La sérotonine est à la mode : dans son best-seller 12 Règles pour la vie. Un antidote au chaos,paru en janvier 2018, le Canadien Jordan Peterson en faisait déjà une panacée face aux problèmes de notre société. Mais que vaut le dernier Houellebecq ? se demandent des critiques. On peut y répondre en posant deux autres questions : pourquoi prend-on plaisir à lire les romans de Houellebecq ? S’est-il vraiment transformé, comme l’affirment certains critiques, en un citoyen solidaire, prophète et partisan des Gilets Jaunes ?

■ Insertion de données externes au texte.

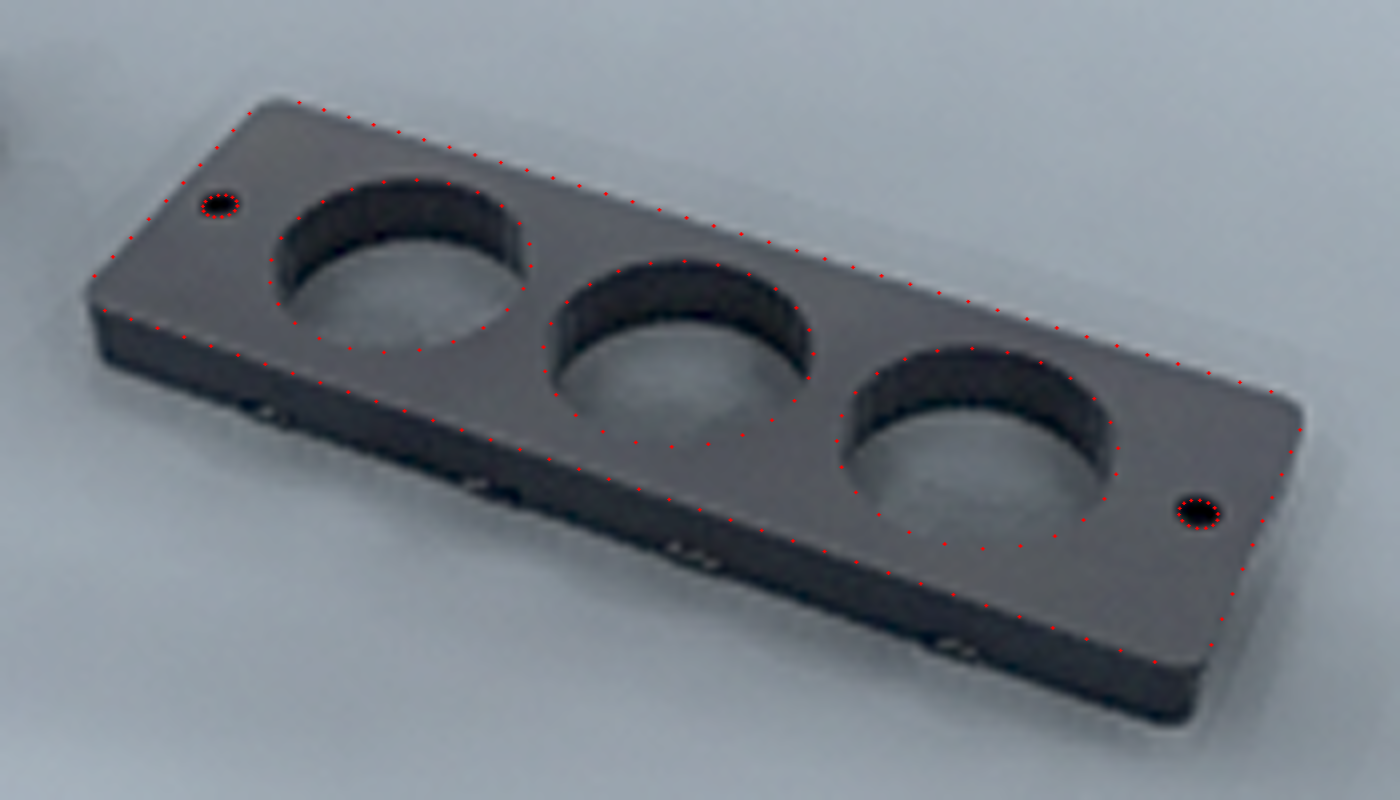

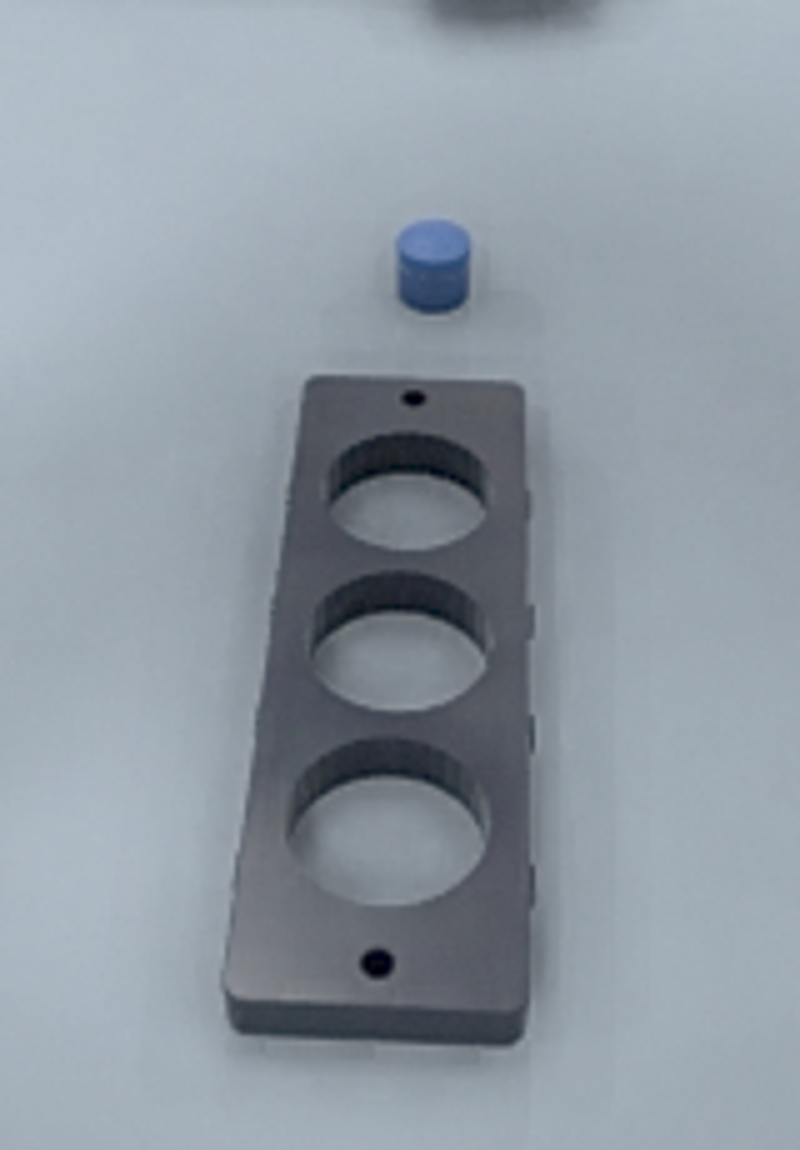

Houellebecq a bien sûr analysé les clés de son succès, et il prend bien soin de donner, dans chaque roman, ce qu’en attend le lecteur : du sexe, des « effets de réel » et des partis-pris politiquement incorrects.

L’élément pornographique est celui qui s’est usé le plus vite : les variations zoophile et pédophile sont bien mécaniques, expédiées comme une corvée. Du reste, remarque Houellebecq, en constatant la quantité d’émissions culinaires à la TV, l’Occident régresse au stade oral, « pour le dire dans les termes du guignol autrichien ».
Les « effets de réel » suscitent, me semble-t-il, plus d’excitation. Le name dropping règne partout, qu’il s’agisse d’une carabine (la Steyr Mannlicher HS50), d’une voiture (le 4x4 Mercedes G 350 TD) ou bien sûr d’un magasin d’alimentation (et on a l’étude comparée des mérites de Monop Daily et de Carrefour City). Ces références nous procurent le plaisir de reconnaître, sublimées par l’écriture, nos expériences quotidiennes, et peuvent même nous donner l’impression de mieux maîtriser notre environnement.

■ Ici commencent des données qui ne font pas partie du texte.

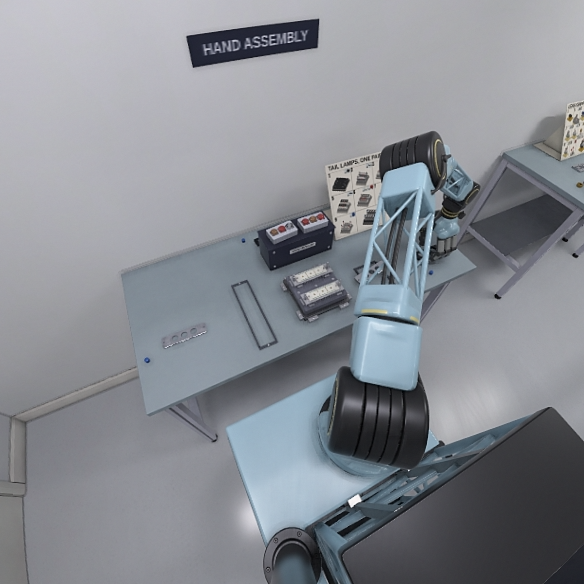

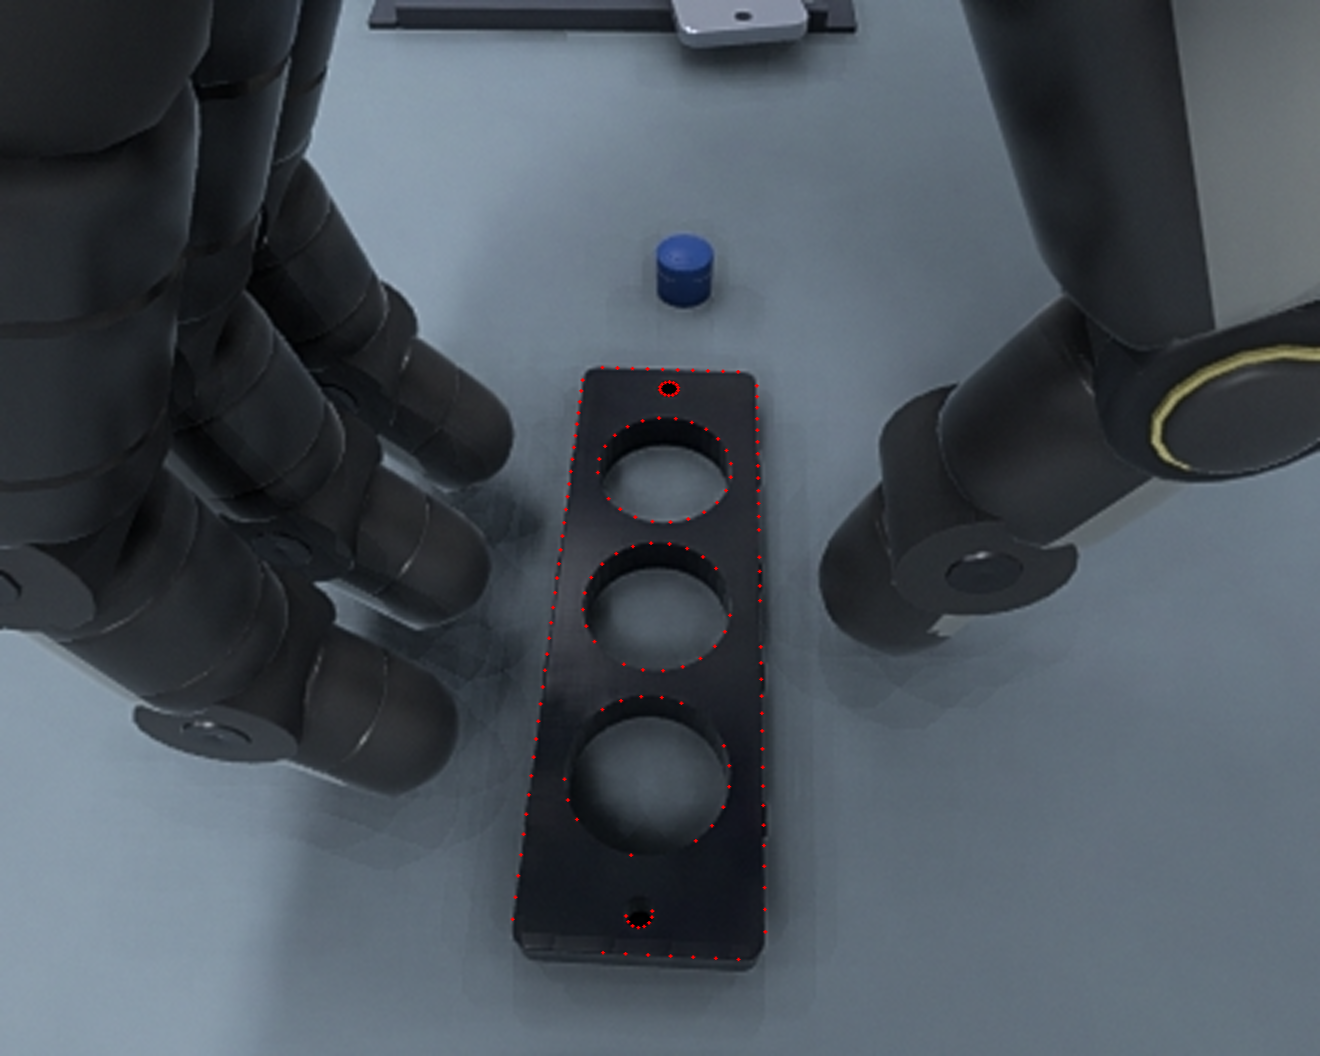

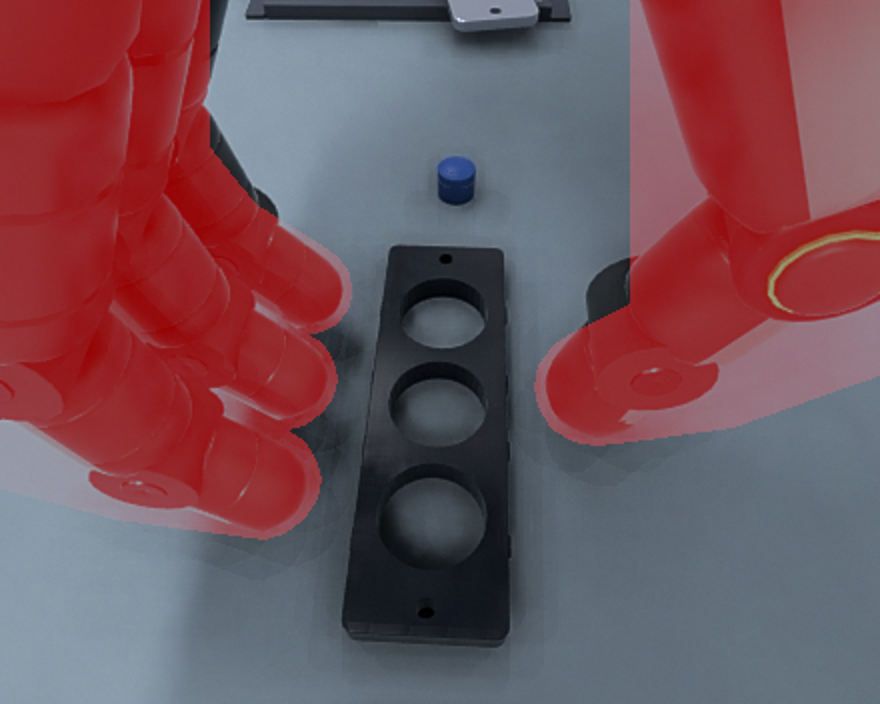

Le name dropping est particulièrement intense en ce qui concerne les noms de lieux : tout comme le Tour de France, un roman de Houellebecq nous permet de découvrir nombre de villages aux noms bucoliques : le héros de La Carte et le territoire se fixait dans la Creuse, à Châtelus-le-Marcheix ; ici, nous sillonnons la Suisse normande, avec des étapes à Thury-Harcourt, Bazoches-au-Houlme, Canville-la-Rocque, Rabodanges, Putanges...On penserait presque au livre Noms de pays de la Recherche du temps perdu, ou au Conscrit des cent villages d’Aragon, n’était l’ironie malveillante qui préside, plus que la poésie, au choix de certains noms.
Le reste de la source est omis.